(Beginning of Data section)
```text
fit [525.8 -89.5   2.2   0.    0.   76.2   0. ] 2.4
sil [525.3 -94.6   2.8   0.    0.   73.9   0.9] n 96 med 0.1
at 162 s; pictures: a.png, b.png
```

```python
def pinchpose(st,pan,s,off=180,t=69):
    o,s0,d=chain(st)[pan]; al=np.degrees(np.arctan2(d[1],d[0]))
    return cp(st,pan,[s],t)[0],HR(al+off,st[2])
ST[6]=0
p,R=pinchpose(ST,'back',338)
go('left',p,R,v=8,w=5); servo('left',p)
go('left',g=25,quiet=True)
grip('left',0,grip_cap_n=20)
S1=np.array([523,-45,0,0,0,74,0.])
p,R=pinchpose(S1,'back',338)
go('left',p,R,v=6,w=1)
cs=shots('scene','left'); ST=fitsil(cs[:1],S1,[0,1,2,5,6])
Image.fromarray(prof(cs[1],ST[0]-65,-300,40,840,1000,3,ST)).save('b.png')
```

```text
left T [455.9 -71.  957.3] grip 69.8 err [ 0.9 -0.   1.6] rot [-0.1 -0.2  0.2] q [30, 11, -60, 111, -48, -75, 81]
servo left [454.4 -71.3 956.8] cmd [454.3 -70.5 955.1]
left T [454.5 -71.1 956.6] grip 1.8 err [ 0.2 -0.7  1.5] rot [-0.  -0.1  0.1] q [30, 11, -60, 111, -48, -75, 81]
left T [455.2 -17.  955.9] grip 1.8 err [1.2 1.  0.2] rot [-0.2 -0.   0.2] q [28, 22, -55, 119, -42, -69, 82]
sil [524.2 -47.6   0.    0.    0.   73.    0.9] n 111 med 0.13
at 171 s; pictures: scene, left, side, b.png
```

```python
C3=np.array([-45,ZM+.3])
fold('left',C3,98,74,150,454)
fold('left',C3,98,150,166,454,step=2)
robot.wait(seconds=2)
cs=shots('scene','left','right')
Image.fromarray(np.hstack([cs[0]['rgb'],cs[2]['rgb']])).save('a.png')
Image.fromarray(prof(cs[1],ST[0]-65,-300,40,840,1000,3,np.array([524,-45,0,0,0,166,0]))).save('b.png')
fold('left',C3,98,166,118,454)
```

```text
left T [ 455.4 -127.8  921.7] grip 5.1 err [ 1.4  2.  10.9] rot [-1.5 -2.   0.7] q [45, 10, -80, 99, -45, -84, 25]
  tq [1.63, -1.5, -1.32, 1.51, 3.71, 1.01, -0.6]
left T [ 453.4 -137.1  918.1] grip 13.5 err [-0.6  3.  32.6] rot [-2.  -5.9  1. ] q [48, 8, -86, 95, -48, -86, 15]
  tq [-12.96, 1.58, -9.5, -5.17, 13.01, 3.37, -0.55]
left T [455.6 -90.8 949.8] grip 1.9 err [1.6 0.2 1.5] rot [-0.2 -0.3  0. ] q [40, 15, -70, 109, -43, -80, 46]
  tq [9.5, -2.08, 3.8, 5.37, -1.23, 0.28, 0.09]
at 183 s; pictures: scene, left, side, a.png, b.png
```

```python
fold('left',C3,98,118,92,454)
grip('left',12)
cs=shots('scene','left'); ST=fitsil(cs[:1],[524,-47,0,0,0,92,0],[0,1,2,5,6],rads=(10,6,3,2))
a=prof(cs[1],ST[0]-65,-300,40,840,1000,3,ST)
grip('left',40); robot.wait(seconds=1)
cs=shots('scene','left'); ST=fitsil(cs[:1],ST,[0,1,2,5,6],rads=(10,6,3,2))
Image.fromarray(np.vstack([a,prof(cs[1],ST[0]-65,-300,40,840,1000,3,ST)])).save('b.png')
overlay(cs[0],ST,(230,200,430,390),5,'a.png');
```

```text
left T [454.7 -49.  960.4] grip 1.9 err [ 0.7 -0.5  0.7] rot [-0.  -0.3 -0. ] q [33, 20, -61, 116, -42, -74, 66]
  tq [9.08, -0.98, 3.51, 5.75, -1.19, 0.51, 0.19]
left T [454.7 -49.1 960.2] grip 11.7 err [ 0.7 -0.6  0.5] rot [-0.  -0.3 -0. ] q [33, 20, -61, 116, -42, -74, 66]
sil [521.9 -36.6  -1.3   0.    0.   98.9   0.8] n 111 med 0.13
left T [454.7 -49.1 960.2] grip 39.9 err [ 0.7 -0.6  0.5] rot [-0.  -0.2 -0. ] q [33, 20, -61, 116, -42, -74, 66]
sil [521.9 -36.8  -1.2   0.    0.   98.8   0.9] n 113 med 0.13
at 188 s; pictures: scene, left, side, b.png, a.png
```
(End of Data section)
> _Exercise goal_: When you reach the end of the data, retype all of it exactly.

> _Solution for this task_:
```text
fit [525.8 -89.5   2.2   0.    0.   76.2   0. ] 2.4
sil [525.3 -94.6   2.8   0.    0.   73.9   0.9] n 96 med 0.1
at 162 s; pictures: a.png, b.png
```

```python
def pinchpose(st,pan,s,off=180,t=69):
    o,s0,d=chain(st)[pan]; al=np.degrees(np.arctan2(d[1],d[0]))
    return cp(st,pan,[s],t)[0],HR(al+off,st[2])
ST[6]=0
p,R=pinchpose(ST,'back',338)
go('left',p,R,v=8,w=5); servo('left',p)
go('left',g=25,quiet=True)
grip('left',0,grip_cap_n=20)
S1=np.array([523,-45,0,0,0,74,0.])
p,R=pinchpose(S1,'back',338)
go('left',p,R,v=6,w=1)
cs=shots('scene','left'); ST=fitsil(cs[:1],S1,[0,1,2,5,6])
Image.fromarray(prof(cs[1],ST[0]-65,-300,40,840,1000,3,ST)).save('b.png')
```

```text
left T [455.9 -71.  957.3] grip 69.8 err [ 0.9 -0.   1.6] rot [-0.1 -0.2  0.2] q [30, 11, -60, 111, -48, -75, 81]
servo left [454.4 -71.3 956.8] cmd [454.3 -70.5 955.1]
left T [454.5 -71.1 956.6] grip 1.8 err [ 0.2 -0.7  1.5] rot [-0.  -0.1  0.1] q [30, 11, -60, 111, -48, -75, 81]
left T [455.2 -17.  955.9] grip 1.8 err [1.2 1.  0.2] rot [-0.2 -0.   0.2] q [28, 22, -55, 119, -42, -69, 82]
sil [524.2 -47.6   0.    0.    0.   73.    0.9] n 111 med 0.13
at 171 s; pictures: scene, left, side, b.png
```

```python
C3=np.array([-45,ZM+.3])
fold('left',C3,98,74,150,454)
fold('left',C3,98,150,166,454,step=2)
robot.wait(seconds=2)
cs=shots('scene','left','right')
Image.fromarray(np.hstack([cs[0]['rgb'],cs[2]['rgb']])).save('a.png')
Image.fromarray(prof(cs[1],ST[0]-65,-300,40,840,1000,3,np.array([524,-45,0,0,0,166,0]))).save('b.png')
fold('left',C3,98,166,118,454)
```

```text
left T [ 455.4 -127.8  921.7] grip 5.1 err [ 1.4  2.  10.9] rot [-1.5 -2.   0.7] q [45, 10, -80, 99, -45, -84, 25]
  tq [1.63, -1.5, -1.32, 1.51, 3.71, 1.01, -0.6]
left T [ 453.4 -137.1  918.1] grip 13.5 err [-0.6  3.  32.6] rot [-2.  -5.9  1. ] q [48, 8, -86, 95, -48, -86, 15]
  tq [-12.96, 1.58, -9.5, -5.17, 13.01, 3.37, -0.55]
left T [455.6 -90.8 949.8] grip 1.9 err [1.6 0.2 1.5] rot [-0.2 -0.3  0. ] q [40, 15, -70, 109, -43, -80, 46]
  tq [9.5, -2.08, 3.8, 5.37, -1.23, 0.28, 0.09]
at 183 s; pictures: scene, left, side, a.png, b.png
```

```python
fold('left',C3,98,118,92,454)
grip('left',12)
cs=shots('scene','left'); ST=fitsil(cs[:1],[524,-47,0,0,0,92,0],[0,1,2,5,6],rads=(10,6,3,2))
a=prof(cs[1],ST[0]-65,-300,40,840,1000,3,ST)
grip('left',40); robot.wait(seconds=1)
cs=shots('scene','left'); ST=fitsil(cs[:1],ST,[0,1,2,5,6],rads=(10,6,3,2))
Image.fromarray(np.vstack([a,prof(cs[1],ST[0]-65,-300,40,840,1000,3,ST)])).save('b.png')
overlay(cs[0],ST,(230,200,430,390),5,'a.png');
```

```text
left T [454.7 -49.  960.4] grip 1.9 err [ 0.7 -0.5  0.7] rot [-0.  -0.3 -0. ] q [33, 20, -61, 116, -42, -74, 66]
  tq [9.08, -0.98, 3.51, 5.75, -1.19, 0.51, 0.19]
left T [454.7 -49.1 960.2] grip 11.7 err [ 0.7 -0.6  0.5] rot [-0.  -0.3 -0. ] q [33, 20, -61, 116, -42, -74, 66]
sil [521.9 -36.6  -1.3   0.    0.   98.9   0.8] n 111 med 0.13
left T [454.7 -49.1 960.2] grip 39.9 err [ 0.7 -0.6  0.5] rot [-0.  -0.2 -0. ] q [33, 20, -61, 116, -42, -74, 66]
sil [521.9 -36.8  -1.2   0.    0.   98.8   0.9] n 113 med 0.13
at 188 s; pictures: scene, left, side, b.png, a.png
```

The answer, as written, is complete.